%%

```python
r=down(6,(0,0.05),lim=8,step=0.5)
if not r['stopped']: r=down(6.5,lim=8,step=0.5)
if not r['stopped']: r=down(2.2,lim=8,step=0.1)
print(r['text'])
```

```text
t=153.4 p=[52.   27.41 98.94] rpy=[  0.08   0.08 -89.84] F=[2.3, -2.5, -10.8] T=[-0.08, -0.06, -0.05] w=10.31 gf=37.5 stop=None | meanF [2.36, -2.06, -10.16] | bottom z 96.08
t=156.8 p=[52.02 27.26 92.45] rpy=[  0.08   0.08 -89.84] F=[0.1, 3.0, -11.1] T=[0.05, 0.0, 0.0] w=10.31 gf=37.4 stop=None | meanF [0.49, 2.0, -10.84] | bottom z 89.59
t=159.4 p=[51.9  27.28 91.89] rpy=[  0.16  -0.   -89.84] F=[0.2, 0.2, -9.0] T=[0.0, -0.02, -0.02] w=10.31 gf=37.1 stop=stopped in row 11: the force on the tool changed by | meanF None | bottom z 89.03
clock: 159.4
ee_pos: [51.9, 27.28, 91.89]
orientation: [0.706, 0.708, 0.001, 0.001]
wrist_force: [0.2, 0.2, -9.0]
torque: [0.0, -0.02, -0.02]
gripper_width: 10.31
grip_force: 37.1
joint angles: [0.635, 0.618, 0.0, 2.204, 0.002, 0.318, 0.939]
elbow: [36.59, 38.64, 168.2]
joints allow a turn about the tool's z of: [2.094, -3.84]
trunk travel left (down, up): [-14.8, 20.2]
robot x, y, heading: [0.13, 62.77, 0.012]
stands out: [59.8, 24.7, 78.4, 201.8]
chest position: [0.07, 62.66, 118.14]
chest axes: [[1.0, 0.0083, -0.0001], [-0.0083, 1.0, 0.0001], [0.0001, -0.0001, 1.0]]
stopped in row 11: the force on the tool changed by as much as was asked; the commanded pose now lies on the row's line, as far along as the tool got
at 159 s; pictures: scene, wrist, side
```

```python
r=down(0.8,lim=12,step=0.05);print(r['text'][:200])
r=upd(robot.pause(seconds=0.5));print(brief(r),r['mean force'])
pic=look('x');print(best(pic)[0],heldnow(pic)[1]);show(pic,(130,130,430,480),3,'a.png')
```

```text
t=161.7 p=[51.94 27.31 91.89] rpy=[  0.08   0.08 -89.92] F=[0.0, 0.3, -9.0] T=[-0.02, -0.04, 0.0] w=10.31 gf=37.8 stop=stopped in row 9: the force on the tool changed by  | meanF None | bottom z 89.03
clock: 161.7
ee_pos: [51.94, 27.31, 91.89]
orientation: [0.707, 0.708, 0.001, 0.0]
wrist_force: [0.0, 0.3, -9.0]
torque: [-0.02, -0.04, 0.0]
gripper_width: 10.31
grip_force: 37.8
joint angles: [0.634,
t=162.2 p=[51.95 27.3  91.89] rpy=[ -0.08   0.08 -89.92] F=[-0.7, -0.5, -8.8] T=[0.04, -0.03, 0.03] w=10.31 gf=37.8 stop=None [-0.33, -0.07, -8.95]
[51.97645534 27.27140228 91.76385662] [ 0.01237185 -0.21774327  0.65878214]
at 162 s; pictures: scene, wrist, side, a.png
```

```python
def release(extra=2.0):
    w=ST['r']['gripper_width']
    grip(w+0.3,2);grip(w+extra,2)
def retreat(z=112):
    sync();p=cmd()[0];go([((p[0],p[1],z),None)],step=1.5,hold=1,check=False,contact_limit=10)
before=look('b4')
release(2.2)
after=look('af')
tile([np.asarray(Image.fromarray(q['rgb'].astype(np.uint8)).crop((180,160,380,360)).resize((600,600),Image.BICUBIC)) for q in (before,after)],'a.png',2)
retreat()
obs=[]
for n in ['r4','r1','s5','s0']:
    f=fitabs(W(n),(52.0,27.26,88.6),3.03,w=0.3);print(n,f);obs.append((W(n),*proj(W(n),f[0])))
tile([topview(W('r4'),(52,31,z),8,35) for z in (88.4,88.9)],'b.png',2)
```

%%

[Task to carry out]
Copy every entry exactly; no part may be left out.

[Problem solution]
```python
r=down(6,(0,0.05),lim=8,step=0.5)
if not r['stopped']: r=down(6.5,lim=8,step=0.5)
if not r['stopped']: r=down(2.2,lim=8,step=0.1)
print(r['text'])
```

```text
t=153.4 p=[52.   27.41 98.94] rpy=[  0.08   0.08 -89.84] F=[2.3, -2.5, -10.8] T=[-0.08, -0.06, -0.05] w=10.31 gf=37.5 stop=None | meanF [2.36, -2.06, -10.16] | bottom z 96.08
t=156.8 p=[52.02 27.26 92.45] rpy=[  0.08   0.08 -89.84] F=[0.1, 3.0, -11.1] T=[0.05, 0.0, 0.0] w=10.31 gf=37.4 stop=None | meanF [0.49, 2.0, -10.84] | bottom z 89.59
t=159.4 p=[51.9  27.28 91.89] rpy=[  0.16  -0.   -89.84] F=[0.2, 0.2, -9.0] T=[0.0, -0.02, -0.02] w=10.31 gf=37.1 stop=stopped in row 11: the force on the tool changed by | meanF None | bottom z 89.03
clock: 159.4
ee_pos: [51.9, 27.28, 91.89]
orientation: [0.706, 0.708, 0.001, 0.001]
wrist_force: [0.2, 0.2, -9.0]
torque: [0.0, -0.02, -0.02]
gripper_width: 10.31
grip_force: 37.1
joint angles: [0.635, 0.618, 0.0, 2.204, 0.002, 0.318, 0.939]
elbow: [36.59, 38.64, 168.2]
joints allow a turn about the tool's z of: [2.094, -3.84]
trunk travel left (down, up): [-14.8, 20.2]
robot x, y, heading: [0.13, 62.77, 0.012]
stands out: [59.8, 24.7, 78.4, 201.8]
chest position: [0.07, 62.66, 118.14]
chest axes: [[1.0, 0.0083, -0.0001], [-0.0083, 1.0, 0.0001], [0.0001, -0.0001, 1.0]]
stopped in row 11: the force on the tool changed by as much as was asked; the commanded pose now lies on the row's line, as far along as the tool got
at 159 s; pictures: scene, wrist, side
```

```python
r=down(0.8,lim=12,step=0.05);print(r['text'][:200])
r=upd(robot.pause(seconds=0.5));print(brief(r),r['mean force'])
pic=look('x');print(best(pic)[0],heldnow(pic)[1]);show(pic,(130,130,430,480),3,'a.png')
```

```text
t=161.7 p=[51.94 27.31 91.89] rpy=[  0.08   0.08 -89.92] F=[0.0, 0.3, -9.0] T=[-0.02, -0.04, 0.0] w=10.31 gf=37.8 stop=stopped in row 9: the force on the tool changed by  | meanF None | bottom z 89.03
clock: 161.7
ee_pos: [51.94, 27.31, 91.89]
orientation: [0.707, 0.708, 0.001, 0.0]
wrist_force: [0.0, 0.3, -9.0]
torque: [-0.02, -0.04, 0.0]
gripper_width: 10.31
grip_force: 37.8
joint angles: [0.634,
t=162.2 p=[51.95 27.3  91.89] rpy=[ -0.08   0.08 -89.92] F=[-0.7, -0.5, -8.8] T=[0.04, -0.03, 0.03] w=10.31 gf=37.8 stop=None [-0.33, -0.07, -8.95]
[51.97645534 27.27140228 91.76385662] [ 0.01237185 -0.21774327  0.65878214]
at 162 s; pictures: scene, wrist, side, a.png
```

```python
def release(extra=2.0):
    w=ST['r']['gripper_width']
    grip(w+0.3,2);grip(w+extra,2)
def retreat(z=112):
    sync();p=cmd()[0];go([((p[0],p[1],z),None)],step=1.5,hold=1,check=False,contact_limit=10)
before=look('b4')
release(2.2)
after=look('af')
tile([np.asarray(Image.fromarray(q['rgb'].astype(np.uint8)).crop((180,160,380,360)).resize((600,600),Image.BICUBIC)) for q in (before,after)],'a.png',2)
retreat()
obs=[]
for n in ['r4','r1','s5','s0']:
    f=fitabs(W(n),(52.0,27.26,88.6),3.03,w=0.3);print(n,f);obs.append((W(n),*proj(W(n),f[0])))
tile([topview(W('r4'),(52,31,z),8,35) for z in (88.4,88.9)],'b.png',2)
```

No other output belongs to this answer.